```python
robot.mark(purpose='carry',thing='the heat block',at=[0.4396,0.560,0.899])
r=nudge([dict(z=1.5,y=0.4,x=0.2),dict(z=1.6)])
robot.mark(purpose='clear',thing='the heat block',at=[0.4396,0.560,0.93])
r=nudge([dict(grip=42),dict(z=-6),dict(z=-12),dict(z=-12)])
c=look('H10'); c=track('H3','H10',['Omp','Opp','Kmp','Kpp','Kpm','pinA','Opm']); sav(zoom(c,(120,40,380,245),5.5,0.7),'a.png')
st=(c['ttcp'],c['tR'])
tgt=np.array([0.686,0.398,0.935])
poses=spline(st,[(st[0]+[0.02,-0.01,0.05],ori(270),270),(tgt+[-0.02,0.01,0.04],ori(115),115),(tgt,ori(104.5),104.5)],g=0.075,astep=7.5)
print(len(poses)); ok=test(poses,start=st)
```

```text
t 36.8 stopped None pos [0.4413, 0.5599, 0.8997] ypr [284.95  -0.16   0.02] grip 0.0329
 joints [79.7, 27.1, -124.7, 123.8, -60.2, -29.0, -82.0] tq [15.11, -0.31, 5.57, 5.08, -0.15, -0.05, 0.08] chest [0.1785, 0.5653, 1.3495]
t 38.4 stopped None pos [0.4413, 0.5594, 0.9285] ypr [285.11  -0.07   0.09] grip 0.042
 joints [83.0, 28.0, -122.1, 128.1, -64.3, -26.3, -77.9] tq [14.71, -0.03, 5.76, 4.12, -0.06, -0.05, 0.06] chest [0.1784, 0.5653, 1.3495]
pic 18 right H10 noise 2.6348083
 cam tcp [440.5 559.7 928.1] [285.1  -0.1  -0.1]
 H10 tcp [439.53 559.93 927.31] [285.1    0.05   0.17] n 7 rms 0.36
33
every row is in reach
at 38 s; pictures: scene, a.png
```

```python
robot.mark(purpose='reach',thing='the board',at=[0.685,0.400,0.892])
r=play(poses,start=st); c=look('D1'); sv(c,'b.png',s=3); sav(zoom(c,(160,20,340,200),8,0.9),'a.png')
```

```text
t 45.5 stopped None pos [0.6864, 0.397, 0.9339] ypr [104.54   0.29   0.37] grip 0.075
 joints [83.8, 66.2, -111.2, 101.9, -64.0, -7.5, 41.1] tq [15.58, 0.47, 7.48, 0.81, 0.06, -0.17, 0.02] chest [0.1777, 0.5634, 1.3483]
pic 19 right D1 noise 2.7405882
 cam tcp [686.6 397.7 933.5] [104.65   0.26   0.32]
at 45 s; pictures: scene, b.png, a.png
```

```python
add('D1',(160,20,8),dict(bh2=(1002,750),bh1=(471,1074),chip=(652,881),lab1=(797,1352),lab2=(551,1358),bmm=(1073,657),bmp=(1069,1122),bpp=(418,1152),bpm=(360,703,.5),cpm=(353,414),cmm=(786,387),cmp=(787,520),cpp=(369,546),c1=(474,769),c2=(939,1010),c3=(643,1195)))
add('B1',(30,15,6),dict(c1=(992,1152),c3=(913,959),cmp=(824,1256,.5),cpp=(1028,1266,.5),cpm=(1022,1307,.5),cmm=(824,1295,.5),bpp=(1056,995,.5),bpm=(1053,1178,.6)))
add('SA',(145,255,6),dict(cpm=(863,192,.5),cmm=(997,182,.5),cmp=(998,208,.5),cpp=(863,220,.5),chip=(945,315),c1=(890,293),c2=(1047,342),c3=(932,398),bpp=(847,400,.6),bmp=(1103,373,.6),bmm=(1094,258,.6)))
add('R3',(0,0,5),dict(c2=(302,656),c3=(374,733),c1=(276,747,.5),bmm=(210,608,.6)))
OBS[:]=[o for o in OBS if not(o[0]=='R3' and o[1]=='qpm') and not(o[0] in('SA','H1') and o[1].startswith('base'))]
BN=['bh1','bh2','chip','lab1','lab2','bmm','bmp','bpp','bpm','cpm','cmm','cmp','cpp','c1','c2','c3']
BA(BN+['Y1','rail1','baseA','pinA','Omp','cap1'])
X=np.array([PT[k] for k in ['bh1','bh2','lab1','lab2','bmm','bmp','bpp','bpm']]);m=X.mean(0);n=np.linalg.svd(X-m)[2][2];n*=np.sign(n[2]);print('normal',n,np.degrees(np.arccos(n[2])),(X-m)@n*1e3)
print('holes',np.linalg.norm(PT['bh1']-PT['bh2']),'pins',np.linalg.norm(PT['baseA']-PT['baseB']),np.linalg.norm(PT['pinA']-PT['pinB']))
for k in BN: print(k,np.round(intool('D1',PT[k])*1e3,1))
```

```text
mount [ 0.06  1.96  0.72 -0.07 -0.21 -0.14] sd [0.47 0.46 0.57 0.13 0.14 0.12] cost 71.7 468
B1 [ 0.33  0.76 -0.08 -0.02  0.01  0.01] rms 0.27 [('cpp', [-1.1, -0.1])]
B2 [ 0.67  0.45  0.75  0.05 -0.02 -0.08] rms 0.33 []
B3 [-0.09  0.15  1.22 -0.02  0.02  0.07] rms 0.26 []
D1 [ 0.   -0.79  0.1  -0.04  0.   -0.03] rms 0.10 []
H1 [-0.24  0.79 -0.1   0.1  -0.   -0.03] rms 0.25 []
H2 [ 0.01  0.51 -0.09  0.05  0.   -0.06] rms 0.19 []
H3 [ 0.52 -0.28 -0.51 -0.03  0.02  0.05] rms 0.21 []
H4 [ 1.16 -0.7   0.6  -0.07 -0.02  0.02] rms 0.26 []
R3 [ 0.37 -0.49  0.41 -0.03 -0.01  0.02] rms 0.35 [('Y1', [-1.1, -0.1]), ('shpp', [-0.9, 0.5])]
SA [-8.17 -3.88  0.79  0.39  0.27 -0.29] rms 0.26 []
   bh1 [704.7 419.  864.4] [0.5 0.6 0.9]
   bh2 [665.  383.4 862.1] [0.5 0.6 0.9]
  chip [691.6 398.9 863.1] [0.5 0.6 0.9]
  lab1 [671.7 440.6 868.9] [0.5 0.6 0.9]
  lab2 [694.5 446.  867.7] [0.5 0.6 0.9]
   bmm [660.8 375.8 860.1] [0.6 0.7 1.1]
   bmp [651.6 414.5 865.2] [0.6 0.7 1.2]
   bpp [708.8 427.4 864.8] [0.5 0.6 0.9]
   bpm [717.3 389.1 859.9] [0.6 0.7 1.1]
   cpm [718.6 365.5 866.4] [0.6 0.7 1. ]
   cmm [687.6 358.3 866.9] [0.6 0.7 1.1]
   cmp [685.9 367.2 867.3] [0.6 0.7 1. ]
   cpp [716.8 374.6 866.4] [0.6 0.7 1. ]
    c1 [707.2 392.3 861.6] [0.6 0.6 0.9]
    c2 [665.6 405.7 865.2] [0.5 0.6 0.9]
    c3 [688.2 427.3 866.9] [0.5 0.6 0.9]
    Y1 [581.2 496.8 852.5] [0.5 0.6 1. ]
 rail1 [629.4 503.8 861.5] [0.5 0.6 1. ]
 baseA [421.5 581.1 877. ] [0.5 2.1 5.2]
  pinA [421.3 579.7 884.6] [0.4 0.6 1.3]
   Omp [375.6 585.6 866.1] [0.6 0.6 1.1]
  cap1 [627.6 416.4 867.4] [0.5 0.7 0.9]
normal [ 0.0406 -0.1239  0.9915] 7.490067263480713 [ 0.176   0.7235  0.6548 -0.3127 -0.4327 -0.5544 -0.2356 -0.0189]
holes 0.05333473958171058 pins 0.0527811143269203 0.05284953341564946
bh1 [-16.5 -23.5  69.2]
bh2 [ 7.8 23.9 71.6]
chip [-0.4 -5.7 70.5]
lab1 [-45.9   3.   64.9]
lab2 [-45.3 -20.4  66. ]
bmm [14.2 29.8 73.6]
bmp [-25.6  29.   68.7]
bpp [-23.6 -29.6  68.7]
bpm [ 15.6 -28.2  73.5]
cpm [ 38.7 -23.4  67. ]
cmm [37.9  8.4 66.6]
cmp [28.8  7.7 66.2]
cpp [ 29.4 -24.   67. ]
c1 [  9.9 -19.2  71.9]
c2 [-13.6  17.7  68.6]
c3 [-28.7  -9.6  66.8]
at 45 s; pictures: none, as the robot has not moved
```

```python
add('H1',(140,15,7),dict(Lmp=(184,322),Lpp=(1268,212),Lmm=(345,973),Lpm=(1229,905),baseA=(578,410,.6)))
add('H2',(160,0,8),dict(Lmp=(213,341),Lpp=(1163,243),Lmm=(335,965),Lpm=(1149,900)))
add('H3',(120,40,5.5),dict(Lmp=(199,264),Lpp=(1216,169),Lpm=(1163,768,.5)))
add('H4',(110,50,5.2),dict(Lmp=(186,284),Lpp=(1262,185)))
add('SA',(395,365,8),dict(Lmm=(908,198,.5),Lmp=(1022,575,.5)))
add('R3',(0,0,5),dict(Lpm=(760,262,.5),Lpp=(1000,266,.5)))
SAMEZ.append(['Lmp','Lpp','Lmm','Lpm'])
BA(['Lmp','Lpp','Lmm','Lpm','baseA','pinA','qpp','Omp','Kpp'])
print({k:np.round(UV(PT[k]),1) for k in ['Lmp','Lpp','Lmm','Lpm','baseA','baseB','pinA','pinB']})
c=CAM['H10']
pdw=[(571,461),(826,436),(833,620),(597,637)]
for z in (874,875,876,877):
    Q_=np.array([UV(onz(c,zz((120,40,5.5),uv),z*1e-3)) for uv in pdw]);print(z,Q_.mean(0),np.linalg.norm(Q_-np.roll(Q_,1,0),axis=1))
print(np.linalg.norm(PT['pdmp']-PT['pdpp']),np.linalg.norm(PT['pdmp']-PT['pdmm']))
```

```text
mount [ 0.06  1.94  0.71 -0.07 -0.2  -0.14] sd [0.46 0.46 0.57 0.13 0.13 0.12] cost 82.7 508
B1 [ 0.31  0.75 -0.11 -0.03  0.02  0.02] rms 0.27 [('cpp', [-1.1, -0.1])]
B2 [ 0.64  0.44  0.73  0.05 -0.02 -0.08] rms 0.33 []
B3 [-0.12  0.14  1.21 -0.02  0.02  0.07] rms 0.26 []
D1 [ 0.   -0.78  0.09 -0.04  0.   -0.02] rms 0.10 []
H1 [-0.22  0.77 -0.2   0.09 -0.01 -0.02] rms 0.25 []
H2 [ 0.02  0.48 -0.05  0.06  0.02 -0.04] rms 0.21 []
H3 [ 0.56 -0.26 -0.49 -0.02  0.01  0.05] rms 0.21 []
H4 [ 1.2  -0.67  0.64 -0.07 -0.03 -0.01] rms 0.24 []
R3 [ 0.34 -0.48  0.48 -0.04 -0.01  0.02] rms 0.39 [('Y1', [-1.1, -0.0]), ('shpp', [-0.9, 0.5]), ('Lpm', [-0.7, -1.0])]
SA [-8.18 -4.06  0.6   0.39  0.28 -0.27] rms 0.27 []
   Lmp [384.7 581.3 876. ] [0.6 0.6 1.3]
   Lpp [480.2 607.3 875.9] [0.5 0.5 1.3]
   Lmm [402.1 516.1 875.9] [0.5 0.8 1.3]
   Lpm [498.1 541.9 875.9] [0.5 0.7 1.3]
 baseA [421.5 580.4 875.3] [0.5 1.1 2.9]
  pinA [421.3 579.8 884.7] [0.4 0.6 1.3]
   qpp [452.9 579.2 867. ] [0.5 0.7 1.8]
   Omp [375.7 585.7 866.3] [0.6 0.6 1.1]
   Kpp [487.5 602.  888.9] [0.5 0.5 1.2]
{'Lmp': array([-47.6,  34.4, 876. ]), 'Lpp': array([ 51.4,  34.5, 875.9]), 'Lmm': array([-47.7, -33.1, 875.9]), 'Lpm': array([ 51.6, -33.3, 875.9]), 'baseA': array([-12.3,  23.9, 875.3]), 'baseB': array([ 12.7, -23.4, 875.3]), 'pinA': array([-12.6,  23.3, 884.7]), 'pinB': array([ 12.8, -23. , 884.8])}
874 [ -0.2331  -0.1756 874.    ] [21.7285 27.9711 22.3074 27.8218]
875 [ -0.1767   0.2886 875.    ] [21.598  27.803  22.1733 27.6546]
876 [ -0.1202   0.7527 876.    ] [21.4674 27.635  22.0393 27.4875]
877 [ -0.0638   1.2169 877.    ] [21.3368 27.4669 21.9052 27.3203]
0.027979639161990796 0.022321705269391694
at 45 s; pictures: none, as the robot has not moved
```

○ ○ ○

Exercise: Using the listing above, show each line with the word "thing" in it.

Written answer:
robot.mark(purpose='carry',thing='the heat block',at=[0.4396,0.560,0.899])
robot.mark(purpose='clear',thing='the heat block',at=[0.4396,0.560,0.93])
robot.mark(purpose='reach',thing='the board',at=[0.685,0.400,0.892])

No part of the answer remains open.